The artist was born Ernst Nepomucky in Dubá, Bohemia, in 1895. He went to the art school in Teplice at the age of fourteen before transferring to the Vienna School of Arts and Crafts in 1913/14 to study with Oskar Strnad (1879–1935), Alfred Roller (1864–1935) and Adolf Boehm (1861–1927). The latter curated the room displaying ‘Art for Children’ at the famous Kunstschau exhibition organised by Gustav Klimt in Vienna in 1908, paralleling a room with ‘Art by Children’ by the pedagogical reformer Franz Čižek (1865–1946). Nepo absorbed some of the reform ideas and interest in children’s art of his teacher. During the war, Nepo met the painter Alphons Schnegg (1895–1932) and joined him to move to the village of Mühlau near Innsbruck. In 1920, he shortened his name to Nepo, presumably to leave his Bohemian origin behind. Later, he founded the so-called ‘Mühlau Circle’ of artists with Herbert Gurschner (1901–1975), Rudolf Lehnert (1893–1932) and Schnegg. In 1927, he became a member of the Vienna Secession. Because of his good connections in the local art scene in Tyrol, he received many portrait commissions, such as this one from the Keller family. He was also drawn to National Socialism – he joined the party sometime between 1933 and 1938 – as a result of which he became the regional director of the Reich Chamber of Fine Arts in Tyrol after the Anschluss in 1938 until 1943. After 1945, he again received numerous public commissions for monumental murals and portraits.
His early work shows influences of Giovanni Segantini (1858–1899) and Egon Schiele and follows the contemporary style of Expressionism. In addition to expressive works and spiritual-romantic scenes of the early 1920s, such as the Boy with Blue Flower (1922), he shows himself as a progressive, urban artist in the Self-Portrait with Woman (1921), with an abstract background vaguely reminiscent of Viennese Kinetism. In addition to a great interest in portraiture, he painted still-lifes and landscapes. From the mid-1920s onward, realistic subjects from urban life take centre stage in his paintings, as the Mühlau Circle was close to the bigger city of Innsbruck.
The portrait – two ways of building
The painting shows the two young daughters in the middle of a large, indeterminate room. Nepo created the atmosphere of a rich, exquisite and somewhat artificial household. The slanted, blue and white checkerboard pattern of the carpet creates a strong isometric perspective and draws the viewer into the image. Nepo placed the children of the Keller family, Ditta on the left and Dora on the right, as if on a stage. The children are looking in the direction of the viewer.

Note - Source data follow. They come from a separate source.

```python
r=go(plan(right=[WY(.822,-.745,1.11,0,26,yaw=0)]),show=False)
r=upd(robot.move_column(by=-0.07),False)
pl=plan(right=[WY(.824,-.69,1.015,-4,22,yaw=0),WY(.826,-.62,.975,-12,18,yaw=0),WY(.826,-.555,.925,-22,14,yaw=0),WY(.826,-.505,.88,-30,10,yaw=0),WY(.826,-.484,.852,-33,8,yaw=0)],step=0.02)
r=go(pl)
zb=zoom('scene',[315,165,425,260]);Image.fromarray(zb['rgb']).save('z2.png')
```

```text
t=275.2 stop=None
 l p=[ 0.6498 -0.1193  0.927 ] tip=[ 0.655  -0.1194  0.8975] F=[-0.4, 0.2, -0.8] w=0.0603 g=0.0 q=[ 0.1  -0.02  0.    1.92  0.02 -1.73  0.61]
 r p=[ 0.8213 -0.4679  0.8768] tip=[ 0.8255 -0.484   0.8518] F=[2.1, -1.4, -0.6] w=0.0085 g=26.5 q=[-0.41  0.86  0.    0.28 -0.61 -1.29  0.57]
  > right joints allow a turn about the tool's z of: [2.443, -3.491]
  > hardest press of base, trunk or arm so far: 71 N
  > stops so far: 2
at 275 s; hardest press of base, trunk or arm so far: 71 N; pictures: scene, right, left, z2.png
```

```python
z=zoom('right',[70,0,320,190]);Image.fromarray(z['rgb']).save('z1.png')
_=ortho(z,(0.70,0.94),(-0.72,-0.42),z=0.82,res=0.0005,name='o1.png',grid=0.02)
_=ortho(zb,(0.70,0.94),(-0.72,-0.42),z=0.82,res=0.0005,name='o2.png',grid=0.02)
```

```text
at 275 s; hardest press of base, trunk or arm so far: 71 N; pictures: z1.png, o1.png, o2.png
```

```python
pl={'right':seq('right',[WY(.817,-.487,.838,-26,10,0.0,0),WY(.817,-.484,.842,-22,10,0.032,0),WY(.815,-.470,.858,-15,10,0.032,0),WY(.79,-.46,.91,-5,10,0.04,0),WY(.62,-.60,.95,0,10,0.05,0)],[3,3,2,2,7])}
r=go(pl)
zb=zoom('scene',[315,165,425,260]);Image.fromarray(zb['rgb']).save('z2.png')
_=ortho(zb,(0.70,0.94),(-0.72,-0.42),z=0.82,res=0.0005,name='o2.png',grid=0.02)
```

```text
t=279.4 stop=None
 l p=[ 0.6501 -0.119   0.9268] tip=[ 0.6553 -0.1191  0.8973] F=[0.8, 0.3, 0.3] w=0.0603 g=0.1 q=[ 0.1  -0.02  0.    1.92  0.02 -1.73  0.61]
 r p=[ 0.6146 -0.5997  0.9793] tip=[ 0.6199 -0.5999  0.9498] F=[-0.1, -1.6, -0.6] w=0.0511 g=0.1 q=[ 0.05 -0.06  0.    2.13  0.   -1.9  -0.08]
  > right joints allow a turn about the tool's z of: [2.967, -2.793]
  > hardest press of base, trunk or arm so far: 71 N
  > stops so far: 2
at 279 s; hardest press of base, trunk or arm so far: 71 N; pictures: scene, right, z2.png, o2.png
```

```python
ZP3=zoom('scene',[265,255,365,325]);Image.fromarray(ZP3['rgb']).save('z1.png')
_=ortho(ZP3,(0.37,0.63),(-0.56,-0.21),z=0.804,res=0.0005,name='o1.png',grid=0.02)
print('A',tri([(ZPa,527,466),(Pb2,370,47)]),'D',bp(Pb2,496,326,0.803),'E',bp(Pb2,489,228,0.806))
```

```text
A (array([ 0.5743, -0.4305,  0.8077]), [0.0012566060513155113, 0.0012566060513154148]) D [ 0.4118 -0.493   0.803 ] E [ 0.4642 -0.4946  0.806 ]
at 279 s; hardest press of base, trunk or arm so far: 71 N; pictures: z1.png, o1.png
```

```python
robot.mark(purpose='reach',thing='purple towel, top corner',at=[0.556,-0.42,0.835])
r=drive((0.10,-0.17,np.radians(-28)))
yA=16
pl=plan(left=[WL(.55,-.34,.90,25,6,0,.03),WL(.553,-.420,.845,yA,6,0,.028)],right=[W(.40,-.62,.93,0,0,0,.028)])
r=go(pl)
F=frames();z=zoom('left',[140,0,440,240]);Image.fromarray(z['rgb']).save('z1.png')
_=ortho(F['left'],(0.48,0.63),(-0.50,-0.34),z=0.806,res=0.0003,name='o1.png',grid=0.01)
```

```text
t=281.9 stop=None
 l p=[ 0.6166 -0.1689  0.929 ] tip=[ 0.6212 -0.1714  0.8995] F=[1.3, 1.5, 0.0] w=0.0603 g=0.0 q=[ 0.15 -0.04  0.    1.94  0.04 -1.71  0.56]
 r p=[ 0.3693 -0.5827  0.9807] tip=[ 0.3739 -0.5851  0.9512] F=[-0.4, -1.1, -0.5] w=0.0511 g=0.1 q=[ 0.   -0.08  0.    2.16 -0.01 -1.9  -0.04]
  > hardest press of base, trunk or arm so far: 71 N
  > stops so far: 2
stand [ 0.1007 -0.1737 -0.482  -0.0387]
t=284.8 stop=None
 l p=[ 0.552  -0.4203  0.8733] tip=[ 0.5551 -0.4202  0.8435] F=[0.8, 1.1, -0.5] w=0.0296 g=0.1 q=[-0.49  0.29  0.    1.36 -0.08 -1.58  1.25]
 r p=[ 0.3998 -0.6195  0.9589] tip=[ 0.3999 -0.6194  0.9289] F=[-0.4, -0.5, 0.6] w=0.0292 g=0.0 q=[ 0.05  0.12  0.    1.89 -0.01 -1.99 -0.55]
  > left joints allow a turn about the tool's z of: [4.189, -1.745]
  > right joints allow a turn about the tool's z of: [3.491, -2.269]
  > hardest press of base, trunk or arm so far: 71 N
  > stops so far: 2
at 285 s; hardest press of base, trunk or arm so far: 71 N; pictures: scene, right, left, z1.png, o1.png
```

Dora is busy setting the keystone on the top of the building block tower. Standing broad-legged and leaning on the table, the pose suggests an active figure, in the process of completing the tower, confidently expressed as well on her face. Ditta, on the left, skims through a book full of illustrations, presumably landscapes or possibly works of art. This suggests an intellectual character, which also corresponds with her cautious and shyly withdrawn posture. Together with her haircut and the softer falling side-parting of her hair, this indicates nuances and differences in the appearance of the two girls. Nepo’s preliminary drawings already differentiate between how they look.
With the clothing, the painter has placed a strong blue-red contrast in the centre; this draws the viewer’s attention towards the binary distinction between the two girls. The blocks of the toy tower are also partially colour-coordinated with the children’s clothes. Interestingly the dark base of the tower, the pedestal, and the red tower segments, belong to Ditta. Her dress appears burgundy, while the bright blue of Dora’s dress corresponds at best to the tiles of the carpet pattern. Compared to this symbolism, which needs further analysis, the parents recede strongly into the background. This suggests a possibly looser bond than what the genre of the family portrait usually exemplifies.
It’s a showpiece for the accomplishments of the two daughters, not necessarily for functioning family life or domesticity. The mother stands outside on a balcony with her gaze averted, behind her an icy, enraptured landscape, the father in the doorway, holding his left elbow with his right hand, in an expectant but also pensive gesture. Nepo gives the parents a less prominent role, compared to the sharply contoured daughters, their round-cheeked faces, and exquisite dresses. The private image of Keller’s family contains an idealized image of the education of his children. The viewer sees a modernized family charged with attributes, pointing towards the future roles of the children, while presenting it with an almost uncanny coolness, suitable to the family’s high social status and habitus. In fact, the latter term describes the combination of private characteristics and the roles we play in public – and their ideal merging is the aspiration of the commissioned portrait.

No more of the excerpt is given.